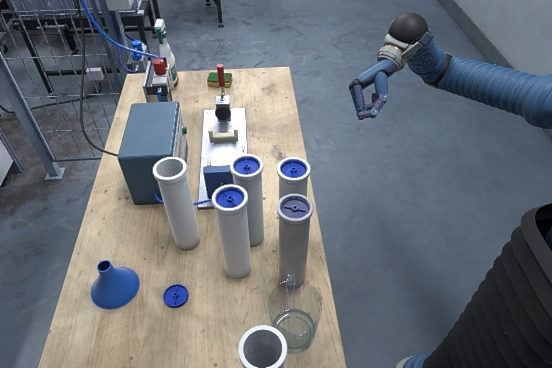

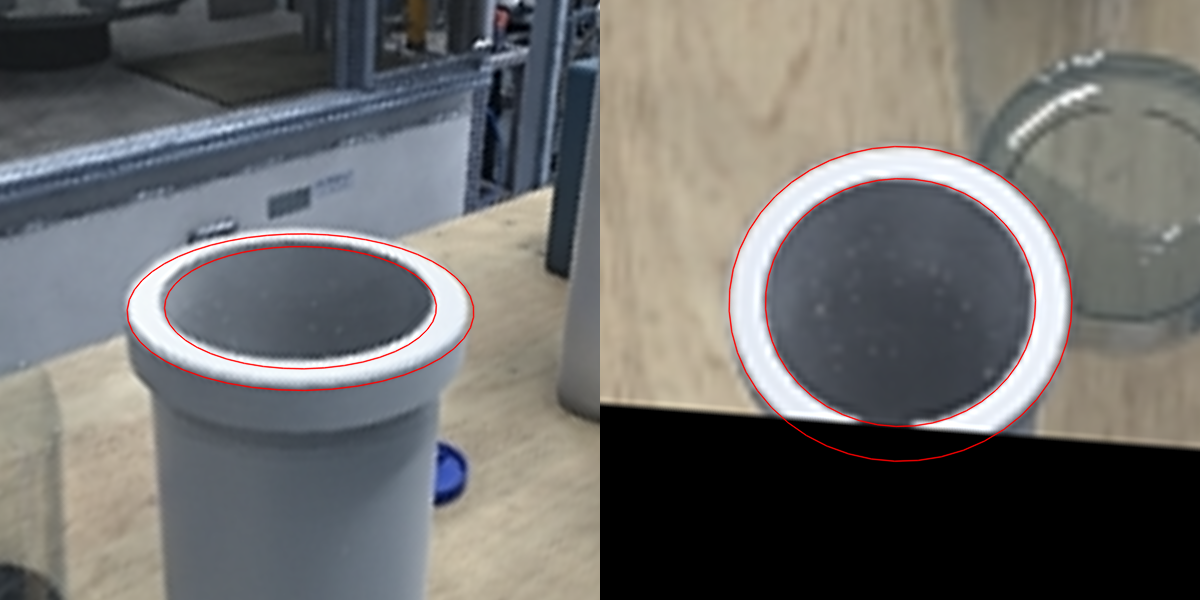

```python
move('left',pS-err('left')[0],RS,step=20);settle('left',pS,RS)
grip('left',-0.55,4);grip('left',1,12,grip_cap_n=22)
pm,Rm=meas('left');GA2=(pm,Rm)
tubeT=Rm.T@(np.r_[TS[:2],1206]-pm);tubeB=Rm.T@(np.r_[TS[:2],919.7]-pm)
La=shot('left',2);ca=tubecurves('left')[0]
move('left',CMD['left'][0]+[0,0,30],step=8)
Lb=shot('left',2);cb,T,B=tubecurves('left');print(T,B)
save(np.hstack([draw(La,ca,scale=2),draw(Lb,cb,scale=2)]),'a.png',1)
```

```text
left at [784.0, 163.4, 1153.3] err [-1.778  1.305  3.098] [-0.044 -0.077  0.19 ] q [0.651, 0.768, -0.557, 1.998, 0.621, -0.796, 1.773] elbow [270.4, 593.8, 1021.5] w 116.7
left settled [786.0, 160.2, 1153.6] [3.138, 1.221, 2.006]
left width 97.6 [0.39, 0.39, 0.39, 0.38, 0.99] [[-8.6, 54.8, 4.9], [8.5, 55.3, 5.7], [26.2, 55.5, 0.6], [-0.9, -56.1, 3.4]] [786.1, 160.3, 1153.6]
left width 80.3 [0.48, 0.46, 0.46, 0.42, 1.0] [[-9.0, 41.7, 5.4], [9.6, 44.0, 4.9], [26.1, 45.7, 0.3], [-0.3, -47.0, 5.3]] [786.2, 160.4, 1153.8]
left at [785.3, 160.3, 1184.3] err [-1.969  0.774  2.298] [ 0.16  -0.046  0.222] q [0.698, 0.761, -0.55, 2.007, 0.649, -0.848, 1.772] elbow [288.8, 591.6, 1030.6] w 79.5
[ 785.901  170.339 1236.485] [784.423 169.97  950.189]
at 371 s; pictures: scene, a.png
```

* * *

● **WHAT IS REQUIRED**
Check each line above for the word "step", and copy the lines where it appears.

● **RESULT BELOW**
move('left',pS-err('left')[0],RS,step=20);settle('left',pS,RS)
move('left',CMD['left'][0]+[0,0,30],step=8)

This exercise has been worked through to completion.